Traffic-related accidents kill more than 3,200 in 2009

Traffic accidents in Peru last year killed 3,243 people and injured more than 48,000 others, according to a report cited by daily Peru.21.

The report by Peru’s ombudsman – the Defensoría del Pueblo – said that in total there were more than 86,000 traffic accidents in 2009.

In Lima, 635 people died in traffic accidents. Almost 20 percent of the accidents in the capital city were caused by mini-buses, called Combis, that can fit about 15 people and which race to pick up passengers. Almost 18 percent of accidents were caused by regular buses, 14.7 percent by cars, 10 percent by trucks and almost 5 percent by three-wheelers called mototaxis.

Despite the high number of traffic-related fatalities and injuries, they have reportedly declined since 2007.

“Nevertheless, we are still witnesses every day to poor drivers that do reckless maneuvers in order to pick up a passenger making our streets an unsafe place for ourselves and our families,” the Defensoría’s Eduardo Vega was quoted as saying.

“To reduce the number of deaths on country’s roads and highways is a responsibility of all authorities. Efforts have been made, but the rate has still not dropped enough.”

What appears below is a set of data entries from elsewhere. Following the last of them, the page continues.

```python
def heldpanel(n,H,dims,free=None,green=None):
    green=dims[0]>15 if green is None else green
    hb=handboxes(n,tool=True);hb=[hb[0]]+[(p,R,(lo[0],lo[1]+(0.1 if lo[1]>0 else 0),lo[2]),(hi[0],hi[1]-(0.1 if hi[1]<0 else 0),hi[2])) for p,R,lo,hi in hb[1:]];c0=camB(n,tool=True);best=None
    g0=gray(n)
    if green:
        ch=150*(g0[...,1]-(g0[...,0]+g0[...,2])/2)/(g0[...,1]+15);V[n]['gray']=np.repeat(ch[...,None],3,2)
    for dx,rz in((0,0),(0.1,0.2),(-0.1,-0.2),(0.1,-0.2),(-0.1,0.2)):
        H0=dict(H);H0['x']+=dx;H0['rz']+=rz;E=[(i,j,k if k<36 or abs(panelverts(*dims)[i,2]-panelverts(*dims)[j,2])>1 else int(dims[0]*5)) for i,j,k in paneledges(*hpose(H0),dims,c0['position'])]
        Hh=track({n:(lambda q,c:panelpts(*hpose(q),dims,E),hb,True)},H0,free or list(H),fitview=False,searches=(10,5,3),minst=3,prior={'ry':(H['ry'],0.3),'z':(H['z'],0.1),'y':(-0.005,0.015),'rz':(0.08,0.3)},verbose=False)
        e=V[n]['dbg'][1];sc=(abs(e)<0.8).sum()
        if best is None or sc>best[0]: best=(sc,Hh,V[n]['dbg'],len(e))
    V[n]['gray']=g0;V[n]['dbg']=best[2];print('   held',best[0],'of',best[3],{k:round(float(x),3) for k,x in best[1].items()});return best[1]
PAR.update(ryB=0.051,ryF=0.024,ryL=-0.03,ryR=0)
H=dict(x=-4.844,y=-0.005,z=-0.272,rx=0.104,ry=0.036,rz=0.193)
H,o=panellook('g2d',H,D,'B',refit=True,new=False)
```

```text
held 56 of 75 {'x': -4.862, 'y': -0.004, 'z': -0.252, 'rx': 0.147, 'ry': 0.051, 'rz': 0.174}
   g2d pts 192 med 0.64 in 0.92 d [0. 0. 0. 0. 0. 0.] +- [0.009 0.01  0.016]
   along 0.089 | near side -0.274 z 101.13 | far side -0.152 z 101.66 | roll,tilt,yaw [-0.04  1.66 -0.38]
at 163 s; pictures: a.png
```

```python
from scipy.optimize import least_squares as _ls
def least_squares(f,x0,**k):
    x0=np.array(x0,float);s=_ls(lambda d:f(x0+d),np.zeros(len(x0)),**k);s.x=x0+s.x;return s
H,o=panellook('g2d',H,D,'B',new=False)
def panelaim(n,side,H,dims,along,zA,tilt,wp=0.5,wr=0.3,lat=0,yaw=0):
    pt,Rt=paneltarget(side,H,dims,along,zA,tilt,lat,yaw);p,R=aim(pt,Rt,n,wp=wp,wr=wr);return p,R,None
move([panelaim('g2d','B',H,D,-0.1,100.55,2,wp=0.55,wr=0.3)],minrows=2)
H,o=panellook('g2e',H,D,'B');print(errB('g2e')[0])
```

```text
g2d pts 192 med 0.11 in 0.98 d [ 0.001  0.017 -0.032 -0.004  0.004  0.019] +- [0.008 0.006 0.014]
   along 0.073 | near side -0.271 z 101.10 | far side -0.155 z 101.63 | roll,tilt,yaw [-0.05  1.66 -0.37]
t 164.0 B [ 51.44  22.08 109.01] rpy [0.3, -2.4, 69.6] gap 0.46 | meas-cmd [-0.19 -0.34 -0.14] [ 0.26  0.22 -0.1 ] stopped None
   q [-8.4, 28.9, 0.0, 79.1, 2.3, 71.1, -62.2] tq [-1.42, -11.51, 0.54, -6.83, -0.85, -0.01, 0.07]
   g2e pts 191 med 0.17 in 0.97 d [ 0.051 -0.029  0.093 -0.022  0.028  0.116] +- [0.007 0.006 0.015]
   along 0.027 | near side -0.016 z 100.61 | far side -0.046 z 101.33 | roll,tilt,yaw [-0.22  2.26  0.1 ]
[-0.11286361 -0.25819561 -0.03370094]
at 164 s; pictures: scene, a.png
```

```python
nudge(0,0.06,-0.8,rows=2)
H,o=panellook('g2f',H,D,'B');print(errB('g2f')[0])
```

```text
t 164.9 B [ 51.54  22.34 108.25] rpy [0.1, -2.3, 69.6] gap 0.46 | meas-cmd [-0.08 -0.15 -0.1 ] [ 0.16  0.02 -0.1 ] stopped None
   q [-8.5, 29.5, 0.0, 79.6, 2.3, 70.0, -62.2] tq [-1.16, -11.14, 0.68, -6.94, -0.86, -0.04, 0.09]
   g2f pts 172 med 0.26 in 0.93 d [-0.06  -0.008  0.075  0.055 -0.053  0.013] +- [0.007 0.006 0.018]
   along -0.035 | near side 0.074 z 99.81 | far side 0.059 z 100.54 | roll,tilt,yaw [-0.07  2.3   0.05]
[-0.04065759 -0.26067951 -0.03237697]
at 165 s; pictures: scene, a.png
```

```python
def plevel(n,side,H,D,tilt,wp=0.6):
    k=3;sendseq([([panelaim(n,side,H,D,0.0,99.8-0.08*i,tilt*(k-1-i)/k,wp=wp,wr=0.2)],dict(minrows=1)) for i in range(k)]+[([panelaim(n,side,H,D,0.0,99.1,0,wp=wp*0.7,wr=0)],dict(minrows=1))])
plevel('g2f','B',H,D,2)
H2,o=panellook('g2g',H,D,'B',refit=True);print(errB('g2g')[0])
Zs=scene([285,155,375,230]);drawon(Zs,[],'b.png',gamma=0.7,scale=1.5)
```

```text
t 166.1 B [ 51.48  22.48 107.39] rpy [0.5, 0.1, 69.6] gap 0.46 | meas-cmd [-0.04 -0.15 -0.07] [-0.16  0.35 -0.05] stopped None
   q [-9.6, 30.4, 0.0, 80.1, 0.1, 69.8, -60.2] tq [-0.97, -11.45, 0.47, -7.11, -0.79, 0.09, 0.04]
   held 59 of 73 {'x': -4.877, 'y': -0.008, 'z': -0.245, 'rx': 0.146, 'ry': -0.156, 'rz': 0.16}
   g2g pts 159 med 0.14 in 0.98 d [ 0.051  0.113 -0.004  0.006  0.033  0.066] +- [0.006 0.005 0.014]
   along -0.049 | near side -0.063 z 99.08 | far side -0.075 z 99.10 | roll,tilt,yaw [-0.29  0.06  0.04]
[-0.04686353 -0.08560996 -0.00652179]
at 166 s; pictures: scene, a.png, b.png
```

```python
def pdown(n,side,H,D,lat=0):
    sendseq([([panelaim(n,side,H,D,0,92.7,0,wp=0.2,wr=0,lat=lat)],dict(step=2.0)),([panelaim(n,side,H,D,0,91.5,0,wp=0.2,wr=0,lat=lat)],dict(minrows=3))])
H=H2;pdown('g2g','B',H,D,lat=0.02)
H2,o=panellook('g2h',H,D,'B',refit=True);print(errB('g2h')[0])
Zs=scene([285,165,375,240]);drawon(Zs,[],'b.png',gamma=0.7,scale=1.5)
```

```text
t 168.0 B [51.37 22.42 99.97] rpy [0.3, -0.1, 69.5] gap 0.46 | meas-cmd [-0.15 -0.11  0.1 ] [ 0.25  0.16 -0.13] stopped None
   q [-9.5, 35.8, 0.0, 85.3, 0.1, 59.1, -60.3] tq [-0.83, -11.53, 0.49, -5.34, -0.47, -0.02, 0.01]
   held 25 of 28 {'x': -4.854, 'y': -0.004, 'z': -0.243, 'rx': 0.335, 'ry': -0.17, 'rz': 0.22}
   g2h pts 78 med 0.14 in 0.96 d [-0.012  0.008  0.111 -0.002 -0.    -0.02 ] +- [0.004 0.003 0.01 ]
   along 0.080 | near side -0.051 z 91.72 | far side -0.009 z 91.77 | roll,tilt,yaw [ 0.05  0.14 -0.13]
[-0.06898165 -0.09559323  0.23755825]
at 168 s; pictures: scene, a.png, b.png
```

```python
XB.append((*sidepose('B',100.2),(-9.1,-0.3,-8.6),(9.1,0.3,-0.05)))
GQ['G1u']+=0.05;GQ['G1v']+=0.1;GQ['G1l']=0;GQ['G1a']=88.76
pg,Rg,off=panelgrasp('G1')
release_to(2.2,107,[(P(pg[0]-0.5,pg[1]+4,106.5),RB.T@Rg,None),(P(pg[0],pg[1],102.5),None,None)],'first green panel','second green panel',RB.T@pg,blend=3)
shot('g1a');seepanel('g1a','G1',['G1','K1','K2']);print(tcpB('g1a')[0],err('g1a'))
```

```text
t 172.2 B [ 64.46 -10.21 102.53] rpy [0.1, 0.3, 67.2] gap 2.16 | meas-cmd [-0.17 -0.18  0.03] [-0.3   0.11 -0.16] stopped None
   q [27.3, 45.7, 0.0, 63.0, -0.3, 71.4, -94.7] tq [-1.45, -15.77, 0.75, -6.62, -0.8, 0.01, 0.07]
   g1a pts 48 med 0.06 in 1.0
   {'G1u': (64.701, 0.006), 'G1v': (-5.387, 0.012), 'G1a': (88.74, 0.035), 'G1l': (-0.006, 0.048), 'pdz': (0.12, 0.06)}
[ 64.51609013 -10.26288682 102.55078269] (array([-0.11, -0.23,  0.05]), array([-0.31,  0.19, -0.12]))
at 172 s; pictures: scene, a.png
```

Efforts to improve Peru’s transportation system include a $150 million loan the Ministry of Transportation and Communications received from the World Bank last January. The financing was to restore more than 1,300 miles of highway in order to reduce travel time and traffic accidents.

One of the most deadly accidents recently occurred when two passenger buses collided in Peru’s northern La Libertad department. Thirty eight people were killed and more than 55 injured.